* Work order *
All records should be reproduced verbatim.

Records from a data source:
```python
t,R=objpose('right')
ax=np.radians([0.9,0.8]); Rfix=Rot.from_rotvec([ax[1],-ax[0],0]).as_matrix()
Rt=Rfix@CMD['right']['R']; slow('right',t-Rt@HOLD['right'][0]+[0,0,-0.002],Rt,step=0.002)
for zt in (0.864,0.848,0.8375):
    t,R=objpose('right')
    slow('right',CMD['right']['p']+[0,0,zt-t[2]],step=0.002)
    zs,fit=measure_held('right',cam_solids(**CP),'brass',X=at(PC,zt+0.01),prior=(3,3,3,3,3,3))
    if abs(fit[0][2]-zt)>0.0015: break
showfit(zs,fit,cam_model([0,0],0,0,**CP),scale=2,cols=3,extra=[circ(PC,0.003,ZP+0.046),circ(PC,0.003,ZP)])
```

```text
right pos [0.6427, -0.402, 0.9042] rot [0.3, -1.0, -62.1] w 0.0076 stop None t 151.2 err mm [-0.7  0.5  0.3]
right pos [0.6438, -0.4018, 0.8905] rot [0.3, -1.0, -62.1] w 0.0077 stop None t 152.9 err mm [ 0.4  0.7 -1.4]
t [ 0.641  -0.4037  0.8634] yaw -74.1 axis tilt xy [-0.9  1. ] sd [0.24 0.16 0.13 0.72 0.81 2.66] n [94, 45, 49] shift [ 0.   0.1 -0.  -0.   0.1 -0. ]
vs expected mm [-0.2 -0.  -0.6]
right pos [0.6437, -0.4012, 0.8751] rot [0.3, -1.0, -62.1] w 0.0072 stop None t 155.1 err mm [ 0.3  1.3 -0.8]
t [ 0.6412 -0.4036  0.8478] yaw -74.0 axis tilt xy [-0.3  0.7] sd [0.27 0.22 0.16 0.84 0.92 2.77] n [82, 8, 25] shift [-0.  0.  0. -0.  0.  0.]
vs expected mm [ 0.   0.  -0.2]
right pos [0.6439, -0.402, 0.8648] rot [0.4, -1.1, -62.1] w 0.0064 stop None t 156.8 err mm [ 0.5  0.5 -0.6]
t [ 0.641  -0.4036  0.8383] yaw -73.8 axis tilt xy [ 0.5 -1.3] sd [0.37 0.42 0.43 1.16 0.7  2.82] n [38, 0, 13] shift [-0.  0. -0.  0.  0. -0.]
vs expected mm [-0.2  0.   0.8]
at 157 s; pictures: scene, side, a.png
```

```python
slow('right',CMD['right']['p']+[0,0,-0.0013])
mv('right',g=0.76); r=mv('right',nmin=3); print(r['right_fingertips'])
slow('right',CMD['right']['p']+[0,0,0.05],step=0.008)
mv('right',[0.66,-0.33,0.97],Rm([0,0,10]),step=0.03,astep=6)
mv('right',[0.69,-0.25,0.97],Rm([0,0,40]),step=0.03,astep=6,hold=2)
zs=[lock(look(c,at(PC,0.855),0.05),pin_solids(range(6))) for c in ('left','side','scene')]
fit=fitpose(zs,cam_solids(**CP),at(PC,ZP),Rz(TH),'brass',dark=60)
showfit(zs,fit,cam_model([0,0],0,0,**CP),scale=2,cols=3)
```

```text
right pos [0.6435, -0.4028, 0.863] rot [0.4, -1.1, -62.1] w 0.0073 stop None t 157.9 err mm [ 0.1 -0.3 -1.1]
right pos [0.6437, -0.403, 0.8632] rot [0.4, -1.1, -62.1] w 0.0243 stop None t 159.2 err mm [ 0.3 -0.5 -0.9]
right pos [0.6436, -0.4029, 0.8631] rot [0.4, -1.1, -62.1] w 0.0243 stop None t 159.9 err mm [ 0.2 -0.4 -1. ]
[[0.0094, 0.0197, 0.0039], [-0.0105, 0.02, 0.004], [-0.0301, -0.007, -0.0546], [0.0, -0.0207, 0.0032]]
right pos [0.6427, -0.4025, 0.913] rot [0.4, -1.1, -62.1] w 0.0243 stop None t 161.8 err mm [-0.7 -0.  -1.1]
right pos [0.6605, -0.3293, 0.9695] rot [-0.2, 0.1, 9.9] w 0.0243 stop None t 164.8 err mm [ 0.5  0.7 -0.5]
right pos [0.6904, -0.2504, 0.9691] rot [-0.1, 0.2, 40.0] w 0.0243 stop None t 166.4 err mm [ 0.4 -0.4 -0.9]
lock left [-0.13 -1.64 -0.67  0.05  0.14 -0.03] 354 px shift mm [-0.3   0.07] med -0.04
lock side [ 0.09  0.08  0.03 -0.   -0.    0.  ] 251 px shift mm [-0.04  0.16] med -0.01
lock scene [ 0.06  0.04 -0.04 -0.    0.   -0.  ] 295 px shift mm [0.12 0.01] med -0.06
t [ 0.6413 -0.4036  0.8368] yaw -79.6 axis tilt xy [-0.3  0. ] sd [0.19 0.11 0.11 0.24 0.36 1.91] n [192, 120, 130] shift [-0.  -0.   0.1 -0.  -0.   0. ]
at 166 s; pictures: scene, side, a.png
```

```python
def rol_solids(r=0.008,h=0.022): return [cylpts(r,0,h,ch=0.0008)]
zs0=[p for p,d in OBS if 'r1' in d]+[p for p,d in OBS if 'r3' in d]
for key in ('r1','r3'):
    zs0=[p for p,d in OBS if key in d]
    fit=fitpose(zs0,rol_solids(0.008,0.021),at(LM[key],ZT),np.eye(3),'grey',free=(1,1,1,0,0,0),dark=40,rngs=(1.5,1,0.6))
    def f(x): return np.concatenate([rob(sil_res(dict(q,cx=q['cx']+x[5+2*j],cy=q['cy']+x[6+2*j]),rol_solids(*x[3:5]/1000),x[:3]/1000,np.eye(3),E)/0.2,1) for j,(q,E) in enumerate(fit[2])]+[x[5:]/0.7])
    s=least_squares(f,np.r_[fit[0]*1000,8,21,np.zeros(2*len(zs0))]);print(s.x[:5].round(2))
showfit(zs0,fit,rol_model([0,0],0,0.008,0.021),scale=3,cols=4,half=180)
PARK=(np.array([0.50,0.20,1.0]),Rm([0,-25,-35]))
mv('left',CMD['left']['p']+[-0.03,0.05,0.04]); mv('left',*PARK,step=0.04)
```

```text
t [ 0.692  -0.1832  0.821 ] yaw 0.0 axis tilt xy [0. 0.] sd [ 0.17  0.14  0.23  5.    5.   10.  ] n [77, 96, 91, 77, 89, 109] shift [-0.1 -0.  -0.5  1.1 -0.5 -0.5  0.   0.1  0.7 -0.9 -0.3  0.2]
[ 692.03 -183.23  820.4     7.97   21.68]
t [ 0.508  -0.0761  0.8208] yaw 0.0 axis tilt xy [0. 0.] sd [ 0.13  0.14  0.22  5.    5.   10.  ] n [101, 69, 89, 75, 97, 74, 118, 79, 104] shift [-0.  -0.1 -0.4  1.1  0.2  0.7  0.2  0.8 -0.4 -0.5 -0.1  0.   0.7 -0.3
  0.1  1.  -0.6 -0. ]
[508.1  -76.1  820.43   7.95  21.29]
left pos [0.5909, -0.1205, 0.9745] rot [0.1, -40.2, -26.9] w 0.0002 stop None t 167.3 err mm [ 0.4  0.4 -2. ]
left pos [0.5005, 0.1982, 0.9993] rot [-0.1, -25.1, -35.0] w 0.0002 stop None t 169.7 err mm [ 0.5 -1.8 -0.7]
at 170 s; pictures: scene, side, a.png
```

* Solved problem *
```python
t,R=objpose('right')
ax=np.radians([0.9,0.8]); Rfix=Rot.from_rotvec([ax[1],-ax[0],0]).as_matrix()
Rt=Rfix@CMD['right']['R']; slow('right',t-Rt@HOLD['right'][0]+[0,0,-0.002],Rt,step=0.002)
for zt in (0.864,0.848,0.8375):
    t,R=objpose('right')
    slow('right',CMD['right']['p']+[0,0,zt-t[2]],step=0.002)
    zs,fit=measure_held('right',cam_solids(**CP),'brass',X=at(PC,zt+0.01),prior=(3,3,3,3,3,3))
    if abs(fit[0][2]-zt)>0.0015: break
showfit(zs,fit,cam_model([0,0],0,0,**CP),scale=2,cols=3,extra=[circ(PC,0.003,ZP+0.046),circ(PC,0.003,ZP)])
```

```text
right pos [0.6427, -0.402, 0.9042] rot [0.3, -1.0, -62.1] w 0.0076 stop None t 151.2 err mm [-0.7  0.5  0.3]
right pos [0.6438, -0.4018, 0.8905] rot [0.3, -1.0, -62.1] w 0.0077 stop None t 152.9 err mm [ 0.4  0.7 -1.4]
t [ 0.641  -0.4037  0.8634] yaw -74.1 axis tilt xy [-0.9  1. ] sd [0.24 0.16 0.13 0.72 0.81 2.66] n [94, 45, 49] shift [ 0.   0.1 -0.  -0.   0.1 -0. ]
vs expected mm [-0.2 -0.  -0.6]
right pos [0.6437, -0.4012, 0.8751] rot [0.3, -1.0, -62.1] w 0.0072 stop None t 155.1 err mm [ 0.3  1.3 -0.8]
t [ 0.6412 -0.4036  0.8478] yaw -74.0 axis tilt xy [-0.3  0.7] sd [0.27 0.22 0.16 0.84 0.92 2.77] n [82, 8, 25] shift [-0.  0.  0. -0.  0.  0.]
vs expected mm [ 0.   0.  -0.2]
right pos [0.6439, -0.402, 0.8648] rot [0.4, -1.1, -62.1] w 0.0064 stop None t 156.8 err mm [ 0.5  0.5 -0.6]
t [ 0.641  -0.4036  0.8383] yaw -73.8 axis tilt xy [ 0.5 -1.3] sd [0.37 0.42 0.43 1.16 0.7  2.82] n [38, 0, 13] shift [-0.  0. -0.  0.  0. -0.]
vs expected mm [-0.2  0.   0.8]
at 157 s; pictures: scene, side, a.png
```

```python
slow('right',CMD['right']['p']+[0,0,-0.0013])
mv('right',g=0.76); r=mv('right',nmin=3); print(r['right_fingertips'])
slow('right',CMD['right']['p']+[0,0,0.05],step=0.008)
mv('right',[0.66,-0.33,0.97],Rm([0,0,10]),step=0.03,astep=6)
mv('right',[0.69,-0.25,0.97],Rm([0,0,40]),step=0.03,astep=6,hold=2)
zs=[lock(look(c,at(PC,0.855),0.05),pin_solids(range(6))) for c in ('left','side','scene')]
fit=fitpose(zs,cam_solids(**CP),at(PC,ZP),Rz(TH),'brass',dark=60)
showfit(zs,fit,cam_model([0,0],0,0,**CP),scale=2,cols=3)
```

```text
right pos [0.6435, -0.4028, 0.863] rot [0.4, -1.1, -62.1] w 0.0073 stop None t 157.9 err mm [ 0.1 -0.3 -1.1]
right pos [0.6437, -0.403, 0.8632] rot [0.4, -1.1, -62.1] w 0.0243 stop None t 159.2 err mm [ 0.3 -0.5 -0.9]
right pos [0.6436, -0.4029, 0.8631] rot [0.4, -1.1, -62.1] w 0.0243 stop None t 159.9 err mm [ 0.2 -0.4 -1. ]
[[0.0094, 0.0197, 0.0039], [-0.0105, 0.02, 0.004], [-0.0301, -0.007, -0.0546], [0.0, -0.0207, 0.0032]]
right pos [0.6427, -0.4025, 0.913] rot [0.4, -1.1, -62.1] w 0.0243 stop None t 161.8 err mm [-0.7 -0.  -1.1]
right pos [0.6605, -0.3293, 0.9695] rot [-0.2, 0.1, 9.9] w 0.0243 stop None t 164.8 err mm [ 0.5  0.7 -0.5]
right pos [0.6904, -0.2504, 0.9691] rot [-0.1, 0.2, 40.0] w 0.0243 stop None t 166.4 err mm [ 0.4 -0.4 -0.9]
lock left [-0.13 -1.64 -0.67  0.05  0.14 -0.03] 354 px shift mm [-0.3   0.07] med -0.04
lock side [ 0.09  0.08  0.03 -0.   -0.    0.  ] 251 px shift mm [-0.04  0.16] med -0.01
lock scene [ 0.06  0.04 -0.04 -0.    0.   -0.  ] 295 px shift mm [0.12 0.01] med -0.06
t [ 0.6413 -0.4036  0.8368] yaw -79.6 axis tilt xy [-0.3  0. ] sd [0.19 0.11 0.11 0.24 0.36 1.91] n [192, 120, 130] shift [-0.  -0.   0.1 -0.  -0.   0. ]
at 166 s; pictures: scene, side, a.png
```

```python
def rol_solids(r=0.008,h=0.022): return [cylpts(r,0,h,ch=0.0008)]
zs0=[p for p,d in OBS if 'r1' in d]+[p for p,d in OBS if 'r3' in d]
for key in ('r1','r3'):
    zs0=[p for p,d in OBS if key in d]
    fit=fitpose(zs0,rol_solids(0.008,0.021),at(LM[key],ZT),np.eye(3),'grey',free=(1,1,1,0,0,0),dark=40,rngs=(1.5,1,0.6))
    def f(x): return np.concatenate([rob(sil_res(dict(q,cx=q['cx']+x[5+2*j],cy=q['cy']+x[6+2*j]),rol_solids(*x[3:5]/1000),x[:3]/1000,np.eye(3),E)/0.2,1) for j,(q,E) in enumerate(fit[2])]+[x[5:]/0.7])
    s=least_squares(f,np.r_[fit[0]*1000,8,21,np.zeros(2*len(zs0))]);print(s.x[:5].round(2))
showfit(zs0,fit,rol_model([0,0],0,0.008,0.021),scale=3,cols=4,half=180)
PARK=(np.array([0.50,0.20,1.0]),Rm([0,-25,-35]))
mv('left',CMD['left']['p']+[-0.03,0.05,0.04]); mv('left',*PARK,step=0.04)
```

```text
t [ 0.692  -0.1832  0.821 ] yaw 0.0 axis tilt xy [0. 0.] sd [ 0.17  0.14  0.23  5.    5.   10.  ] n [77, 96, 91, 77, 89, 109] shift [-0.1 -0.  -0.5  1.1 -0.5 -0.5  0.   0.1  0.7 -0.9 -0.3  0.2]
[ 692.03 -183.23  820.4     7.97   21.68]
t [ 0.508  -0.0761  0.8208] yaw 0.0 axis tilt xy [0. 0.] sd [ 0.13  0.14  0.22  5.    5.   10.  ] n [101, 69, 89, 75, 97, 74, 118, 79, 104] shift [-0.  -0.1 -0.4  1.1  0.2  0.7  0.2  0.8 -0.4 -0.5 -0.1  0.   0.7 -0.3
  0.1  1.  -0.6 -0. ]
[508.1  -76.1  820.43   7.95  21.29]
left pos [0.5909, -0.1205, 0.9745] rot [0.1, -40.2, -26.9] w 0.0002 stop None t 167.3 err mm [ 0.4  0.4 -2. ]
left pos [0.5005, 0.1982, 0.9993] rot [-0.1, -25.1, -35.0] w 0.0002 stop None t 169.7 err mm [ 0.5 -1.8 -0.7]
at 170 s; pictures: scene, side, a.png
```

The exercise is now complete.